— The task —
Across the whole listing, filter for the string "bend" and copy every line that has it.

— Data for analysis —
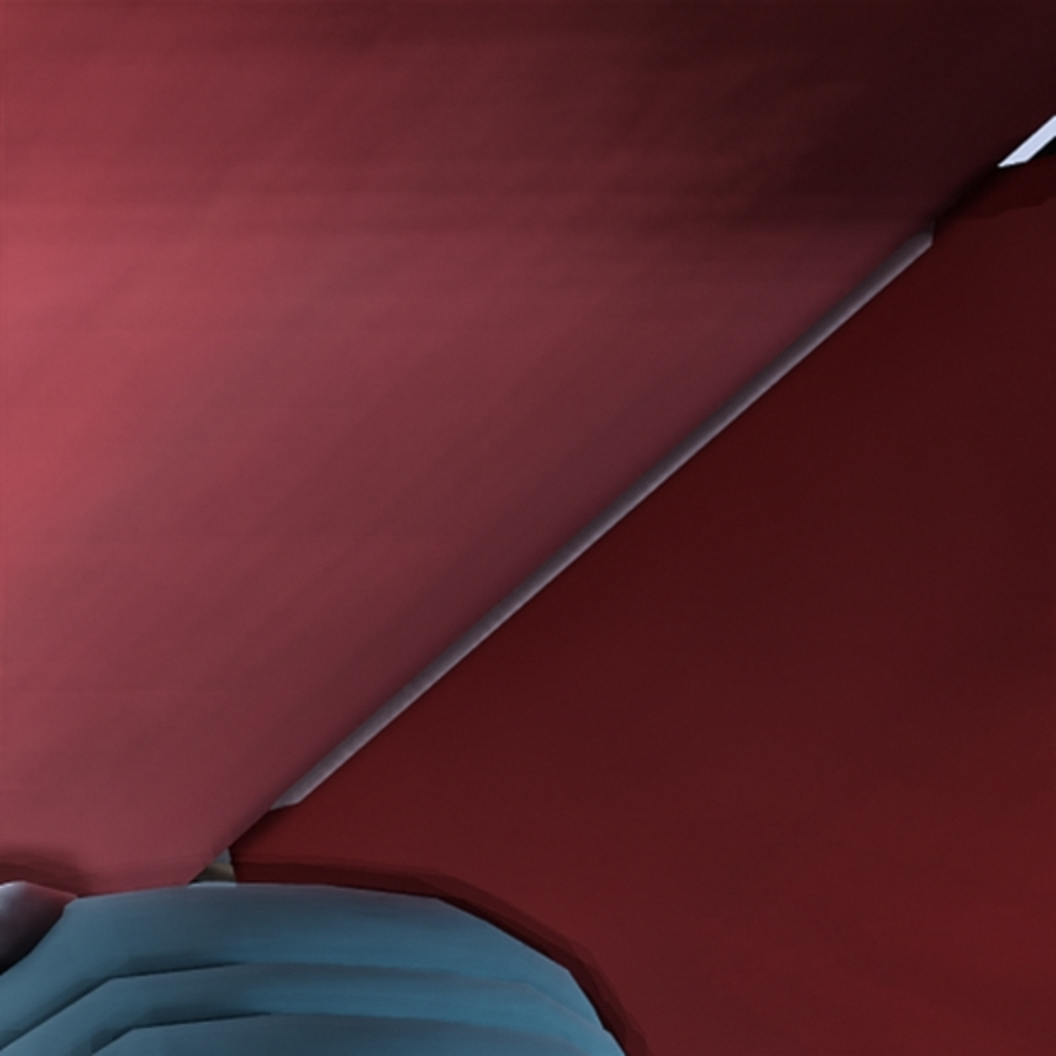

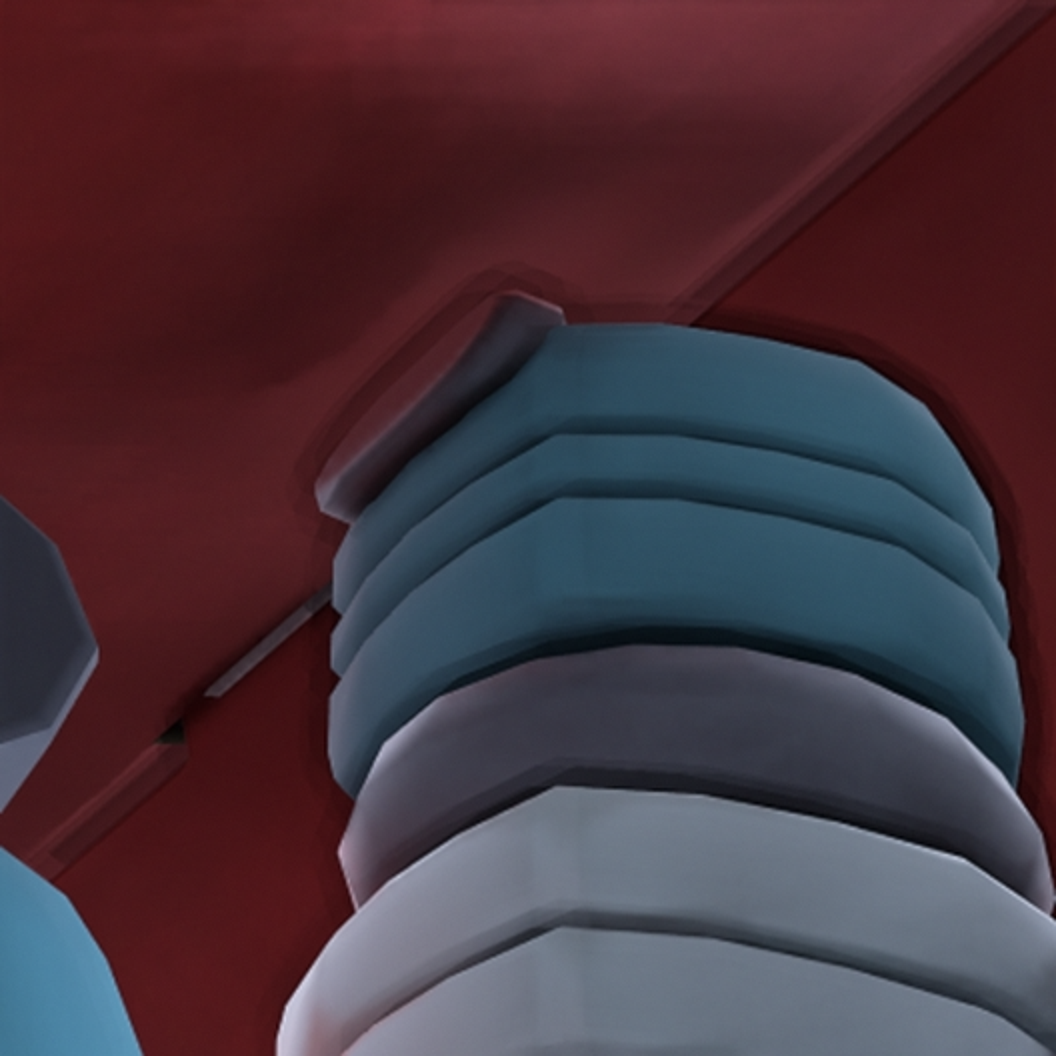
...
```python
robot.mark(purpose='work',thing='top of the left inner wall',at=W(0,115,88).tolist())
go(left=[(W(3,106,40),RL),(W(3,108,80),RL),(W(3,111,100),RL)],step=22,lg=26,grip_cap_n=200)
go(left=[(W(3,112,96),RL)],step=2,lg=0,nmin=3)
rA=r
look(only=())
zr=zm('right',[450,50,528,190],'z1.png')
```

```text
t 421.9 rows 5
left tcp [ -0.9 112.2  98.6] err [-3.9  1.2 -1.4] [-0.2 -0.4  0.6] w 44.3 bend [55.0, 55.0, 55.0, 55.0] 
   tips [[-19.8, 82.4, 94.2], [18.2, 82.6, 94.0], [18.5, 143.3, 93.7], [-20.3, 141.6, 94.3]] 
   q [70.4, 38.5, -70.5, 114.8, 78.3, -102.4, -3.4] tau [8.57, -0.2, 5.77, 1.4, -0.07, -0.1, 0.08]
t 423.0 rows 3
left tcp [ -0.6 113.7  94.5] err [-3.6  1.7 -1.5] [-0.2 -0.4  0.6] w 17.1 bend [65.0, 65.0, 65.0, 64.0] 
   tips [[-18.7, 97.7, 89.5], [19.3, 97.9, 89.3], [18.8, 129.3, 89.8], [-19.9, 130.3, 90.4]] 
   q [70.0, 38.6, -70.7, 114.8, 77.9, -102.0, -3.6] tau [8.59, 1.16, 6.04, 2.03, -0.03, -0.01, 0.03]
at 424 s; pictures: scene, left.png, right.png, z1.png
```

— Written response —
left tcp [ -0.9 112.2  98.6] err [-3.9  1.2 -1.4] [-0.2 -0.4  0.6] w 44.3 bend [55.0, 55.0, 55.0, 55.0] 
left tcp [ -0.6 113.7  94.5] err [-3.6  1.7 -1.5] [-0.2 -0.4  0.6] w 17.1 bend [65.0, 65.0, 65.0, 64.0] 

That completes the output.